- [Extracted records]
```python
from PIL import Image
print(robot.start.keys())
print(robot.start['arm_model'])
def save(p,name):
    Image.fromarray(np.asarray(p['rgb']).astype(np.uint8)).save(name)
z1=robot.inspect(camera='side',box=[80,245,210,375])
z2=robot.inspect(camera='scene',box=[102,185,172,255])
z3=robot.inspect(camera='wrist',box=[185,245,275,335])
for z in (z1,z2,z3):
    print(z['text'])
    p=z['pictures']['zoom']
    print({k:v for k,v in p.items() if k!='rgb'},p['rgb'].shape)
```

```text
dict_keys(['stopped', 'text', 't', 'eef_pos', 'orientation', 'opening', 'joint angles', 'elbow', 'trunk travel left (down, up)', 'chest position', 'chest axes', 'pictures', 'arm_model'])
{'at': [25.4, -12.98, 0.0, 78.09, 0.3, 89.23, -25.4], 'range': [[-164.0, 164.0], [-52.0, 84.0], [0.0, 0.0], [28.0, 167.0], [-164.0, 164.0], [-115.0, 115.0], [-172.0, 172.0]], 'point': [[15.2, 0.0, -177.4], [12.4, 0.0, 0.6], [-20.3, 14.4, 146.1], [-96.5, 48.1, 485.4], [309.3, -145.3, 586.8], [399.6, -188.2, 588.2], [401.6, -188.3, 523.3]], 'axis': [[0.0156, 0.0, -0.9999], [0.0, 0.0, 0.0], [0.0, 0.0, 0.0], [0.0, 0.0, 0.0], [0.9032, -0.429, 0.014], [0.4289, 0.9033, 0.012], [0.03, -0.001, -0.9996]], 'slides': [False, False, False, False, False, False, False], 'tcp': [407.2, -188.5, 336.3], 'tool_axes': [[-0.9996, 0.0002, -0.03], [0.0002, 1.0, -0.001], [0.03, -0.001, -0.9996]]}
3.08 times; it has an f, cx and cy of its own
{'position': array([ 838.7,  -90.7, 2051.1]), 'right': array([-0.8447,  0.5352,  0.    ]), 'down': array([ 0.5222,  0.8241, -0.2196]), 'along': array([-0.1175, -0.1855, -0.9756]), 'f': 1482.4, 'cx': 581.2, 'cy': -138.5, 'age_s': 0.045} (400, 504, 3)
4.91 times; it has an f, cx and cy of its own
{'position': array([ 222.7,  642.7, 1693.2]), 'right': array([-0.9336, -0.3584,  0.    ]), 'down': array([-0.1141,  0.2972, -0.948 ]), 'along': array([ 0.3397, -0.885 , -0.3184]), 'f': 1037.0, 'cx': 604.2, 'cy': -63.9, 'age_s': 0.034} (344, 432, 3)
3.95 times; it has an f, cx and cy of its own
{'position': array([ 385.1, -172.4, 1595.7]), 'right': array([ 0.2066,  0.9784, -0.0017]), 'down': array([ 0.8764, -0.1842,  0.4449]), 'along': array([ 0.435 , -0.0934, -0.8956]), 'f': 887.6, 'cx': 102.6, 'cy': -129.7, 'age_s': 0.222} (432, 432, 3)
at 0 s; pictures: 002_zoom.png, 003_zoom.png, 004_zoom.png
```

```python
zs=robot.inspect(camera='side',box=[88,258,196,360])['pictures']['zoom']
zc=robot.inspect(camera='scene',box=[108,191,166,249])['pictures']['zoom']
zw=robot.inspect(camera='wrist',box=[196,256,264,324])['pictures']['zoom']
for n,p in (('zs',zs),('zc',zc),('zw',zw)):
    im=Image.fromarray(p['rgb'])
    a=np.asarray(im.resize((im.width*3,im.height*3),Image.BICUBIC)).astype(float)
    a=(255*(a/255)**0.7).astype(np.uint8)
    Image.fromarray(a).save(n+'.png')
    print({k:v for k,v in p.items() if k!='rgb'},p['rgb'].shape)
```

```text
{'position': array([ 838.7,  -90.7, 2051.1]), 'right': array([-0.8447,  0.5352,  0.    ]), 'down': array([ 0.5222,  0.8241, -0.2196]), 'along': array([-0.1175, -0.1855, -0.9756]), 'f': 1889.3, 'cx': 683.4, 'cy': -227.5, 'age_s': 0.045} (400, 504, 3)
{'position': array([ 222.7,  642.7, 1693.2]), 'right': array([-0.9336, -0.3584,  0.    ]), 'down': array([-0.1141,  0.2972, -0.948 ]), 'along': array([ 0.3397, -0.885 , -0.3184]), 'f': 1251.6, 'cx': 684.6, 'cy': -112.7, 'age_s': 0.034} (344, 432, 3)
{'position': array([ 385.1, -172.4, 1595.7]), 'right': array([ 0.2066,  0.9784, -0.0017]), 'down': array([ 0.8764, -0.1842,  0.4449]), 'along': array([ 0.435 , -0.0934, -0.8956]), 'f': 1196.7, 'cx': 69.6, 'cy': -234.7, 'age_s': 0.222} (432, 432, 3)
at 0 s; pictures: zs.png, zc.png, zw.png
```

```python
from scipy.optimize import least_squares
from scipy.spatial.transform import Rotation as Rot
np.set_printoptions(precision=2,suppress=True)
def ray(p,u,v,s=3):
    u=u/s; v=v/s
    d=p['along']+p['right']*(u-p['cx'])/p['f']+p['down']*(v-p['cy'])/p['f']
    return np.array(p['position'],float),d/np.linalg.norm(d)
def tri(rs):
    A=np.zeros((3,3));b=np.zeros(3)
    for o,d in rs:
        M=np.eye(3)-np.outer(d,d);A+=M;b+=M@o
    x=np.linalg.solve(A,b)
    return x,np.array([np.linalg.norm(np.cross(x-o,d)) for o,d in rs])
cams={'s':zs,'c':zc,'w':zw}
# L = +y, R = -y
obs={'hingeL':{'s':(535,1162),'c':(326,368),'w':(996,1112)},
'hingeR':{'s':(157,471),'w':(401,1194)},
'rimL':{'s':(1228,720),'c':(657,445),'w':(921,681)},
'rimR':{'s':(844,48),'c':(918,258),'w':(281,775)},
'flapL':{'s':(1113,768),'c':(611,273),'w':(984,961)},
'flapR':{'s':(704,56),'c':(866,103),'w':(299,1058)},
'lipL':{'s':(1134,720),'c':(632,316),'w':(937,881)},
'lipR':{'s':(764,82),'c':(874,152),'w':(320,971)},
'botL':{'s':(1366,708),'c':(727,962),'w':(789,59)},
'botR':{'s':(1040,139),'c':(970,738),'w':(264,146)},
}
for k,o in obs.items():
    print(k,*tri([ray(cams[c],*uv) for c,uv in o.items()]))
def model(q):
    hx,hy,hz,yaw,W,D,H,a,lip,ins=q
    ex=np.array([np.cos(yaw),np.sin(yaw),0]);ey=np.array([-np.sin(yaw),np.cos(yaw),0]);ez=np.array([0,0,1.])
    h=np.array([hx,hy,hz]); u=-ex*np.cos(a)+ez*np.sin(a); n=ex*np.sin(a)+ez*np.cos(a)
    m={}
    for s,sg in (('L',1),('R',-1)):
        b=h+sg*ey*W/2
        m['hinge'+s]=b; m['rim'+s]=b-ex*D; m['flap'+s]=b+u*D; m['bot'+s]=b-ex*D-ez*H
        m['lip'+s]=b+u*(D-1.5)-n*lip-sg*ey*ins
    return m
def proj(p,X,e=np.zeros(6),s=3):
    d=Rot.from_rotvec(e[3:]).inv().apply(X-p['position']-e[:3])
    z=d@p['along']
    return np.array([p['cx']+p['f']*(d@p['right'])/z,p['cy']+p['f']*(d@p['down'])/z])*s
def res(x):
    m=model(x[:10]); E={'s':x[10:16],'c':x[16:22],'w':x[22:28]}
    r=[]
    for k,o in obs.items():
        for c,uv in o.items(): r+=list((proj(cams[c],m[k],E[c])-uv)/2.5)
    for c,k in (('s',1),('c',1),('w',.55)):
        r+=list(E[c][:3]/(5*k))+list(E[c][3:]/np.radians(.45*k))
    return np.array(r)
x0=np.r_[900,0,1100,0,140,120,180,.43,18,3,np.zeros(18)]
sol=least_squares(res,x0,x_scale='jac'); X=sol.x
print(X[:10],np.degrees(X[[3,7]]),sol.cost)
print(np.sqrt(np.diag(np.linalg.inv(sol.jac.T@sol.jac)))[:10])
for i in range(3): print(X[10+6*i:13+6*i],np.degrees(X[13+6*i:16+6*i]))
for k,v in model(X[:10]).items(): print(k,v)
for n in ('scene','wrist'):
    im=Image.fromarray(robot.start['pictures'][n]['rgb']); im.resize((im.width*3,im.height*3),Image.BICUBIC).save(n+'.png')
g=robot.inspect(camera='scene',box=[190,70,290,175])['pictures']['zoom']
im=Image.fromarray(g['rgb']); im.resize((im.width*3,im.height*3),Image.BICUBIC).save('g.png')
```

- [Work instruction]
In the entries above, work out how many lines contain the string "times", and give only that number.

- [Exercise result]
3